Simon also cautioned that there’s a need for human guidance of AI to ensure that the technology can be properly stewarded, managed, and fixed when it breaks. “There is a downside to these tools and layers, in that they rapidly also become very complicated to understand,” he explains. “ When things break, you are at a loss to understand why specifically. That’s also going to occur with AI and it is going to be even harder to figure out when it breaks.” (Want to learn more about this dynamic through a science fiction lens? Simon recommends Isaac Asimov’s Foundation series, in which the workings of advanced technology were guarded with religious levels of secrecy.)
In other words, too much automation without a human hand will lead to poorly understood AI that breaks and can’t be fixed or improved properly – and that’s why, at minimum, it doesn’t threaten human creativity. (Yet.)

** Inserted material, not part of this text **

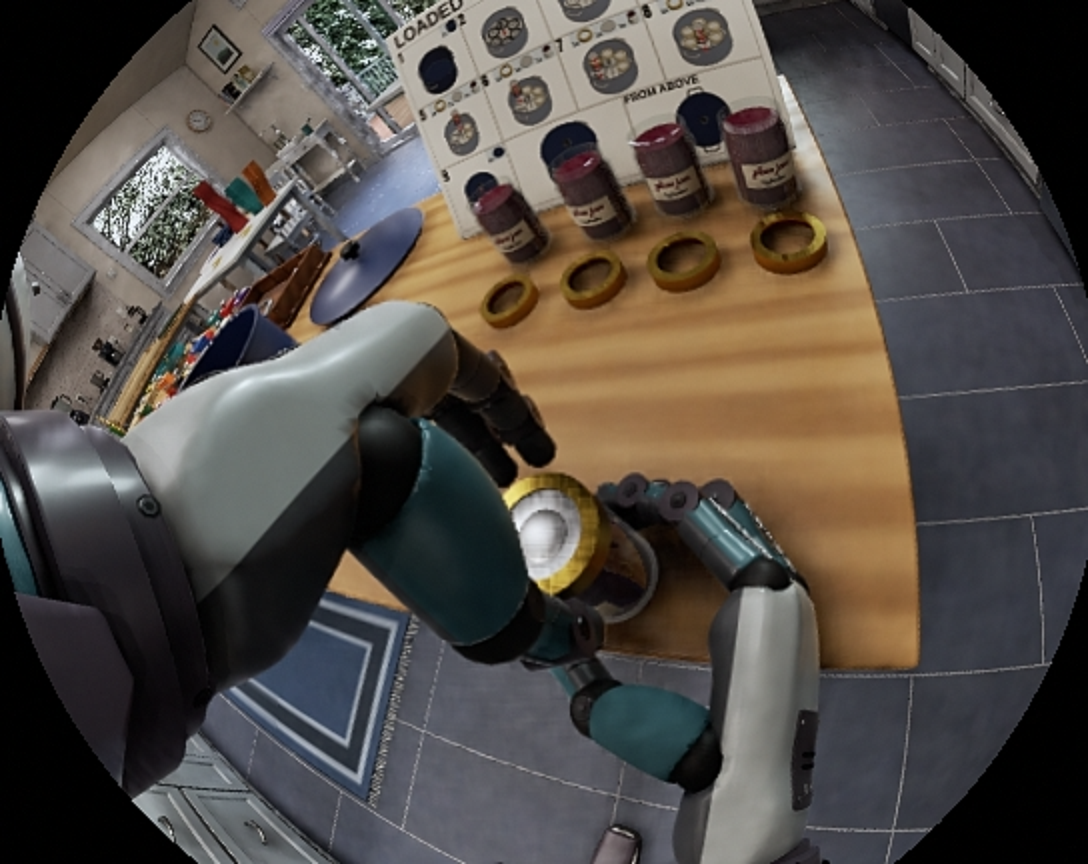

And the human role as creator of the technology is always the most crucial one. That’s a perspective that was being explored years before brand marketers were writing fake Super Bowl ads with chat bots. “Bots are a portrait of us. They model a narrow slice of human behavior the same way that a photograph can be said to be a portrait of a person. And we don’t ever worry that a photograph will be so realistic that we’d mistake it for human,” playwright and technologist Kat Mustatea said in a 2018 TED talk called What is the value of art in an age of thinking machines? “While we’re overwhelmed because the poetry generated by a bot seems expressive, we miss the fact that the bot is made by humans,” Mustatea explained. “The poems it generates are artifacts. But it’s the bot itself that’s the work of art: a piece of software we’ve created to act in our own image, a kind of puppet that performs for us.”
The human creator, in Mustatea’s analogy, is that of the puppetmaster. And that doesn’t just preserve a role for human creativity; arguably, it elevates it.
To go back to the example of using AI to enhance the world of food and dining, recently tech executive Sean Linehan posted a Twitter thread about an experiment using OpenAI’s ChatGPT to design the recipes for a dinner party. The recipe creation was a lot more detailed than IBM Watson’s capabilities a decade ago, which goes to show just how fast generative AI has advanced in such a short time. But what was most striking was the final photo in the thread, of the participants in the experiment sitting around the dinner table with their creations. AI might have supercharged the recipe creation, but the end result was powered by human creativity – and community.